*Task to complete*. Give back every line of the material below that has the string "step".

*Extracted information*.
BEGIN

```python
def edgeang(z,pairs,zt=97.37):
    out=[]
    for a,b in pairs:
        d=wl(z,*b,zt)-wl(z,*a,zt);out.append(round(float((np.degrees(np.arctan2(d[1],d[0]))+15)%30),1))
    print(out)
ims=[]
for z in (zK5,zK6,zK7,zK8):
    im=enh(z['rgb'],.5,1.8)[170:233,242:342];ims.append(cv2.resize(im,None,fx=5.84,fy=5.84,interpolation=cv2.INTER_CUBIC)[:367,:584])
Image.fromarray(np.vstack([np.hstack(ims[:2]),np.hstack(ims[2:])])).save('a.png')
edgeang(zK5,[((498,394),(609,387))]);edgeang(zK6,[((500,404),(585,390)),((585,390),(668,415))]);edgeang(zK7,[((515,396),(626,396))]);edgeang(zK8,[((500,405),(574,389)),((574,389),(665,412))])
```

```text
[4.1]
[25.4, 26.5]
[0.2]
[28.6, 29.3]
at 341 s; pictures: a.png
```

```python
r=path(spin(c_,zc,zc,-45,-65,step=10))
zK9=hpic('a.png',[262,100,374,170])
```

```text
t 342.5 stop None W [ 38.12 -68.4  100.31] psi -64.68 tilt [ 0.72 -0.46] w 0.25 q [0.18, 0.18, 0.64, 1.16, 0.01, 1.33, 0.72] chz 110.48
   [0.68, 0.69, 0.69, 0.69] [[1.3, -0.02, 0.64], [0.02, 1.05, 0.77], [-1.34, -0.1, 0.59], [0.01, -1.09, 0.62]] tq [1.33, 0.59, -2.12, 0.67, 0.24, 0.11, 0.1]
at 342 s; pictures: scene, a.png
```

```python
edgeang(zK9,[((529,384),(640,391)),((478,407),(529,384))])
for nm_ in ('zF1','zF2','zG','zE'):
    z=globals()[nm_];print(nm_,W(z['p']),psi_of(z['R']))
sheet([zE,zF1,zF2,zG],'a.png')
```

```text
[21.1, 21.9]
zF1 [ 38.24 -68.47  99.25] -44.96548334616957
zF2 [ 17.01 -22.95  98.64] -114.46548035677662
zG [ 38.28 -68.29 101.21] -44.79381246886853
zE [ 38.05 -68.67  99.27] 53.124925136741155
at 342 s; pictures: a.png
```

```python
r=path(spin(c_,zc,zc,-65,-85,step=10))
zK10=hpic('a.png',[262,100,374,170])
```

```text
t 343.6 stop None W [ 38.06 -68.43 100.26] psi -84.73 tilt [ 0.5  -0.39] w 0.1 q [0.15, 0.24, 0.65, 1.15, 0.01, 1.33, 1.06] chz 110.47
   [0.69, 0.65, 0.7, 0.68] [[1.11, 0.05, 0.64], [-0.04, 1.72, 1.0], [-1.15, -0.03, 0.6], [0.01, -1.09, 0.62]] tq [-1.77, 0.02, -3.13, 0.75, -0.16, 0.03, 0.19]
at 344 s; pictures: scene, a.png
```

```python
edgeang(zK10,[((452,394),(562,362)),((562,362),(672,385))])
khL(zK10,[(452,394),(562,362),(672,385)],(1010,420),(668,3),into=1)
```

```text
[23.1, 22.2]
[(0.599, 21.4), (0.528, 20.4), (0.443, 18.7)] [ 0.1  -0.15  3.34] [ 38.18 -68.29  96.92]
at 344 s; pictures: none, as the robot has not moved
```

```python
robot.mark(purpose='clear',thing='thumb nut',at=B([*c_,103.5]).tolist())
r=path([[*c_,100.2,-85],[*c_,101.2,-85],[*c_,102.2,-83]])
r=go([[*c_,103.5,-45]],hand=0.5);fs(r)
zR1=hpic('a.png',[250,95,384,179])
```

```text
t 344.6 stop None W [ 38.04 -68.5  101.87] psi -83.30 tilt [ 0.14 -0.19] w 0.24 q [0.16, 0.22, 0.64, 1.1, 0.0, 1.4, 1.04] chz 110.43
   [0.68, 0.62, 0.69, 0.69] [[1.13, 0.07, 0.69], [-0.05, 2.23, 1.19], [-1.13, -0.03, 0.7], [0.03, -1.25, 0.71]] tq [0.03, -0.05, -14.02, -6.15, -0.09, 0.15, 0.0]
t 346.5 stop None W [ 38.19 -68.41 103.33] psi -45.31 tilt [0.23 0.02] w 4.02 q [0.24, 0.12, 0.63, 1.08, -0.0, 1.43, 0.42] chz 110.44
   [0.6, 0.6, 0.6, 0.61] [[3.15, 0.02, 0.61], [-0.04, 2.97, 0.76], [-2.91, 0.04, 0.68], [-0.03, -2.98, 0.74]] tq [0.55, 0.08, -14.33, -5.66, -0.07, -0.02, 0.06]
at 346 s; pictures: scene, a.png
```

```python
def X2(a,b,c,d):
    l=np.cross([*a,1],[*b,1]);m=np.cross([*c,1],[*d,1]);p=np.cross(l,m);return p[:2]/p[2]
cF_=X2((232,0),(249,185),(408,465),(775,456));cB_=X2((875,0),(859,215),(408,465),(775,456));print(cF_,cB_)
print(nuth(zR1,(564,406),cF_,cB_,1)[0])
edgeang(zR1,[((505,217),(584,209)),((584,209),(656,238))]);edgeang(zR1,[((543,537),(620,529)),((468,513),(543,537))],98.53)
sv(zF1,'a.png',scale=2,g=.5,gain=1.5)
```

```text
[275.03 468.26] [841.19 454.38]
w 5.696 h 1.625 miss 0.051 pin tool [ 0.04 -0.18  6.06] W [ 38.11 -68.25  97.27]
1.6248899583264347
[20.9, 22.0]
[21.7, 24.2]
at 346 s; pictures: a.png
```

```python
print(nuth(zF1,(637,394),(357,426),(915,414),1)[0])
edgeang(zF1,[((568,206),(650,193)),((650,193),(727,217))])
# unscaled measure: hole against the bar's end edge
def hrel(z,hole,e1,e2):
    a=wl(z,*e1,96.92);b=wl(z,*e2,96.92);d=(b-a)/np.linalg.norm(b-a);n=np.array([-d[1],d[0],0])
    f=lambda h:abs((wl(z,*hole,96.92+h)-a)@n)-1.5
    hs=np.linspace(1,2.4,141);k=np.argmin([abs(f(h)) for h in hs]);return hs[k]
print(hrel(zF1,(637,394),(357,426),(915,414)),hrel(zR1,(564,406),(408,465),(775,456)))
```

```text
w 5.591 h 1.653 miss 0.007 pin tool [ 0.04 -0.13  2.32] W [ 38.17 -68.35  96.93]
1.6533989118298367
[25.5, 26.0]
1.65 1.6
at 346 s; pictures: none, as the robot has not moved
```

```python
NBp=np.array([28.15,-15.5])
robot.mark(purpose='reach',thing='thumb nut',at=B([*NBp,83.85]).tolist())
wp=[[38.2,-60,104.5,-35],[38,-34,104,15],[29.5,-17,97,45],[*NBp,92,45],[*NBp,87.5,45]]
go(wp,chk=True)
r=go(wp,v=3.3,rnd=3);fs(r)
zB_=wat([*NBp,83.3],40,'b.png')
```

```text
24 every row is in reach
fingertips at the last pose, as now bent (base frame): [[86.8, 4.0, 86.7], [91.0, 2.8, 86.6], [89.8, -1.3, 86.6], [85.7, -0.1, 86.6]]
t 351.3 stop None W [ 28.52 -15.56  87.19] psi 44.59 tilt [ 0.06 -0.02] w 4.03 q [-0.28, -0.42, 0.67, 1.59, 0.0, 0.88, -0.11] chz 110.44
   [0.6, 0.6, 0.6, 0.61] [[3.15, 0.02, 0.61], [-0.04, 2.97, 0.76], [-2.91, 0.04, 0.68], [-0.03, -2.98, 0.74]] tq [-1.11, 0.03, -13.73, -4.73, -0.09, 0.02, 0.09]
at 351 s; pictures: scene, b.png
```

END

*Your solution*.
r=path(spin(c_,zc,zc,-45,-65,step=10))
r=path(spin(c_,zc,zc,-65,-85,step=10))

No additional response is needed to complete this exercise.